Она говорила о нём, словно этот памятник был младенцем или бестолковым мужем.
– Он будет грустить. Я хотела вас попросить… вы не могли бы иногда читать ему стихи?
– Ваши?
– Нет. Я писала только здесь, я могла писать, только когда он был рядом.
– Чьи же?
– Я знаю, что вы пишете, я видела вашу фотографию в журнале.
Я вздохнул. Как нелепо будет это выглядеть. Одно дело – наивная деревенская девушка, другое – столичный поэт с репутацией циника. Но делать нечего. Нельзя покидать любимого Мандельштама на произвол судьбы.
– Хорошо.
Поэтому теперь два-три раза в месяц я прихожу к Мандельштаму на рассвете.
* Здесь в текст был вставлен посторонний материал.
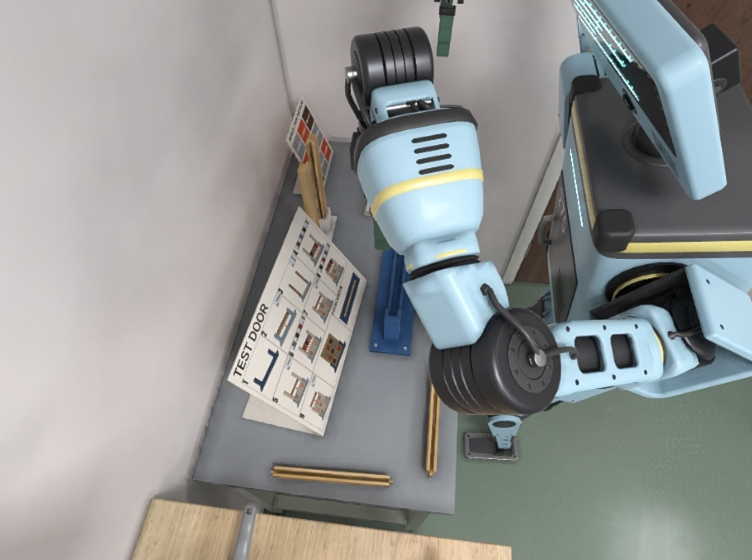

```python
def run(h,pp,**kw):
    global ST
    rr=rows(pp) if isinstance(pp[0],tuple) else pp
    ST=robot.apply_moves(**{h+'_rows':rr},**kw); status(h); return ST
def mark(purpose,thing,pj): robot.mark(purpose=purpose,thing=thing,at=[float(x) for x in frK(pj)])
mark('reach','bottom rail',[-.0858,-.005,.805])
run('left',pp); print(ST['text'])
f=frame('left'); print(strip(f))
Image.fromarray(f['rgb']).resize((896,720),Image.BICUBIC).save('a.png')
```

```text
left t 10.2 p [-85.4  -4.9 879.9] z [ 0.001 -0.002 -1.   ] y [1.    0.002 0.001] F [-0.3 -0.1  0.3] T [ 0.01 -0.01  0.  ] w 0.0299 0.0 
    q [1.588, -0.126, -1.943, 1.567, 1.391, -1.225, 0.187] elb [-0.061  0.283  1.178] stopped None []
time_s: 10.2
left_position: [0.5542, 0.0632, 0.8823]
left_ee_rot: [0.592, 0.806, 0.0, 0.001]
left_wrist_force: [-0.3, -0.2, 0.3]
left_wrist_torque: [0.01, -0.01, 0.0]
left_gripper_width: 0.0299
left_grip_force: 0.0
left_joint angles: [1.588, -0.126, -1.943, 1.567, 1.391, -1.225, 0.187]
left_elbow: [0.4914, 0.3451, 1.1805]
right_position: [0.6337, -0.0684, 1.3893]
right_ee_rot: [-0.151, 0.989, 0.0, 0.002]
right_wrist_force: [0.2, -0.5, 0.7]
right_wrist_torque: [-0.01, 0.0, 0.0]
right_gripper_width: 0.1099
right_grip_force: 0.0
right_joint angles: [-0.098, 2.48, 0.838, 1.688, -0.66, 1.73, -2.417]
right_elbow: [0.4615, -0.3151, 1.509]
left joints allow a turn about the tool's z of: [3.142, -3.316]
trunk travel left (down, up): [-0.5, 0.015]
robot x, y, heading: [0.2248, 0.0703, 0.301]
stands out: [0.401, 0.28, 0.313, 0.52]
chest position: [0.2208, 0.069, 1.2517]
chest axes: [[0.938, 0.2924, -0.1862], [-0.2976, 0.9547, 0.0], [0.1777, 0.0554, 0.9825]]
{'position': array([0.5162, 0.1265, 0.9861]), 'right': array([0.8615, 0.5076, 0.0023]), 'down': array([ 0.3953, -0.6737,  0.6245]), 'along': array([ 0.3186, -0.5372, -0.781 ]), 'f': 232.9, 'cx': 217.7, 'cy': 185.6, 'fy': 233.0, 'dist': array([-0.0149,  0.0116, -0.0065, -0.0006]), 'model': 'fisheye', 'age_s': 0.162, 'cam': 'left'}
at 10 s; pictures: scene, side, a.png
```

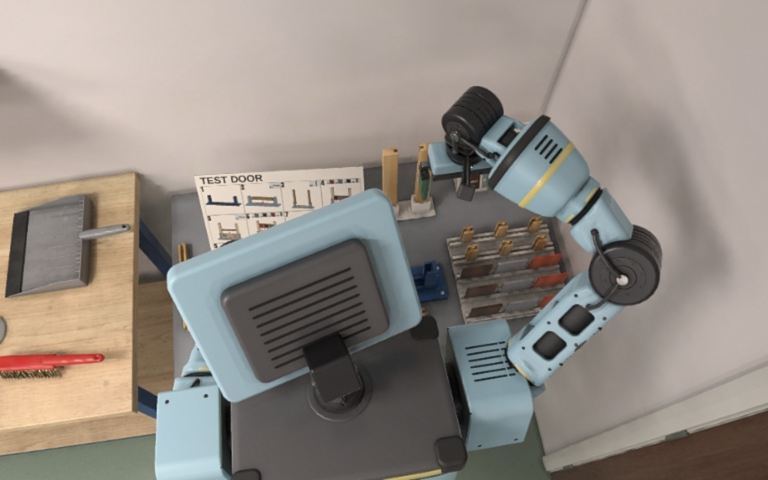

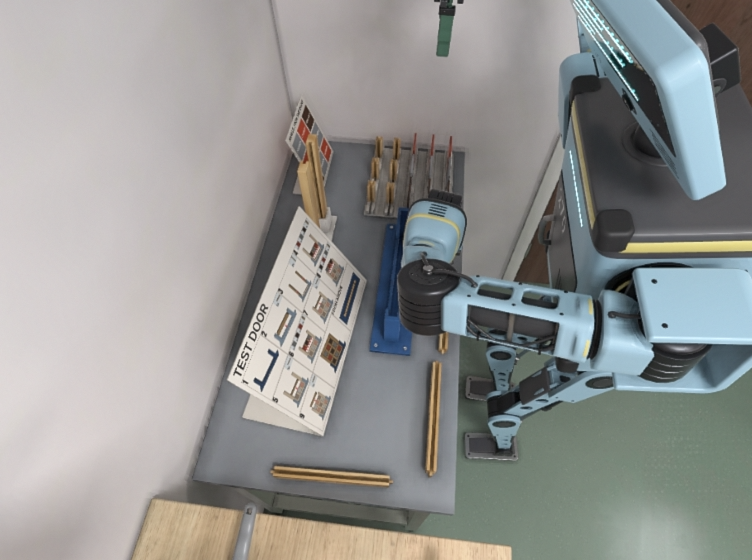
Я не спросил её, расстроится ли он, если я приду в другое время. А теперь поздно: я не знаю и никогда не узнаю её имени и адреса. Почему я прихожу так редко? Нет, мне не лень, но пишу я не так уж и много, а надоедать ему одними и теми же стихами не хочу. Если честно, я не уверен, что они ему вообще нравятся.
Но он продолжает снисходительно улыбаться.